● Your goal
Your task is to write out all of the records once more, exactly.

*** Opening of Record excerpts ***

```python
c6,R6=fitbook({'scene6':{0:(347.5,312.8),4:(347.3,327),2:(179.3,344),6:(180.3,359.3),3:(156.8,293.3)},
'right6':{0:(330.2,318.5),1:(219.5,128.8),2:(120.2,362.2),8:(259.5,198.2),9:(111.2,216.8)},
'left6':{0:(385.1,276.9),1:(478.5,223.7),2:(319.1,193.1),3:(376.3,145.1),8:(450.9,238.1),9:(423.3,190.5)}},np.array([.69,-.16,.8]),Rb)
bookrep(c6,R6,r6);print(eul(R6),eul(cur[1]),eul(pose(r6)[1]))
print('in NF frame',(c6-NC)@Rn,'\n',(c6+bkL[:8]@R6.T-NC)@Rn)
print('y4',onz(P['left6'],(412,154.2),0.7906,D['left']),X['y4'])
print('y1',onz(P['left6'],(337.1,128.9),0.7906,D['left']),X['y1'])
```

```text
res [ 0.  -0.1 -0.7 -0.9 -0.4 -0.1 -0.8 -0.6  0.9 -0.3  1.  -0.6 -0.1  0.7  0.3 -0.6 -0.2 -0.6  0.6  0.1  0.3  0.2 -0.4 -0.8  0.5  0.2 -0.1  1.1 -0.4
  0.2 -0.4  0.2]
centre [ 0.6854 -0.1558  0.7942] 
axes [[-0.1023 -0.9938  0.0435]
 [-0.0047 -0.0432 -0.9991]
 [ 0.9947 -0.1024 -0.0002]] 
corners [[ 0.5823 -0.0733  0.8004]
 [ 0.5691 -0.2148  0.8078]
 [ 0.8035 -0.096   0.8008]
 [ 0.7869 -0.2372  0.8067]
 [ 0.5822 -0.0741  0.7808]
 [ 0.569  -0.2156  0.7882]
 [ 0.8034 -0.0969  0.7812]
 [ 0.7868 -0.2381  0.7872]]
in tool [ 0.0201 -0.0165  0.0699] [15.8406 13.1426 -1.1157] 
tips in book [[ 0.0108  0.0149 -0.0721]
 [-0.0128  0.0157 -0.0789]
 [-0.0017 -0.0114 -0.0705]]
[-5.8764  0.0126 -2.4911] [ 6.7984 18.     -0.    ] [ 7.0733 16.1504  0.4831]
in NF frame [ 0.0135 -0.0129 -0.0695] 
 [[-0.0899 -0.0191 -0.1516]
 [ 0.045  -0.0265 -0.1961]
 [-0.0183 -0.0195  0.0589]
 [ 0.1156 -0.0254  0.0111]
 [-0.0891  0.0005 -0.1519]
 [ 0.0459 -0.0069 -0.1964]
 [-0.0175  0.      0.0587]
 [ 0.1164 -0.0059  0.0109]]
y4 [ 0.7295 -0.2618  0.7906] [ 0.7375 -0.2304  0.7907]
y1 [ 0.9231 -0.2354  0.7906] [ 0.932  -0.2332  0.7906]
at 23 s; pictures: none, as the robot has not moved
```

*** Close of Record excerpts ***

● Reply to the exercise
```python
c6,R6=fitbook({'scene6':{0:(347.5,312.8),4:(347.3,327),2:(179.3,344),6:(180.3,359.3),3:(156.8,293.3)},
'right6':{0:(330.2,318.5),1:(219.5,128.8),2:(120.2,362.2),8:(259.5,198.2),9:(111.2,216.8)},
'left6':{0:(385.1,276.9),1:(478.5,223.7),2:(319.1,193.1),3:(376.3,145.1),8:(450.9,238.1),9:(423.3,190.5)}},np.array([.69,-.16,.8]),Rb)
bookrep(c6,R6,r6);print(eul(R6),eul(cur[1]),eul(pose(r6)[1]))
print('in NF frame',(c6-NC)@Rn,'\n',(c6+bkL[:8]@R6.T-NC)@Rn)
print('y4',onz(P['left6'],(412,154.2),0.7906,D['left']),X['y4'])
print('y1',onz(P['left6'],(337.1,128.9),0.7906,D['left']),X['y1'])
```

```text
res [ 0.  -0.1 -0.7 -0.9 -0.4 -0.1 -0.8 -0.6  0.9 -0.3  1.  -0.6 -0.1  0.7  0.3 -0.6 -0.2 -0.6  0.6  0.1  0.3  0.2 -0.4 -0.8  0.5  0.2 -0.1  1.1 -0.4
  0.2 -0.4  0.2]
centre [ 0.6854 -0.1558  0.7942] 
axes [[-0.1023 -0.9938  0.0435]
 [-0.0047 -0.0432 -0.9991]
 [ 0.9947 -0.1024 -0.0002]] 
corners [[ 0.5823 -0.0733  0.8004]
 [ 0.5691 -0.2148  0.8078]
 [ 0.8035 -0.096   0.8008]
 [ 0.7869 -0.2372  0.8067]
 [ 0.5822 -0.0741  0.7808]
 [ 0.569  -0.2156  0.7882]
 [ 0.8034 -0.0969  0.7812]
 [ 0.7868 -0.2381  0.7872]]
in tool [ 0.0201 -0.0165  0.0699] [15.8406 13.1426 -1.1157] 
tips in book [[ 0.0108  0.0149 -0.0721]
 [-0.0128  0.0157 -0.0789]
 [-0.0017 -0.0114 -0.0705]]
[-5.8764  0.0126 -2.4911] [ 6.7984 18.     -0.    ] [ 7.0733 16.1504  0.4831]
in NF frame [ 0.0135 -0.0129 -0.0695] 
 [[-0.0899 -0.0191 -0.1516]
 [ 0.045  -0.0265 -0.1961]
 [-0.0183 -0.0195  0.0589]
 [ 0.1156 -0.0254  0.0111]
 [-0.0891  0.0005 -0.1519]
 [ 0.0459 -0.0069 -0.1964]
 [-0.0175  0.      0.0587]
 [ 0.1164 -0.0059  0.0109]]
y4 [ 0.7295 -0.2618  0.7906] [ 0.7375 -0.2304  0.7907]
y1 [ 0.9231 -0.2354  0.7906] [ 0.932  -0.2332  0.7906]
at 23 s; pictures: none, as the robot has not moved
```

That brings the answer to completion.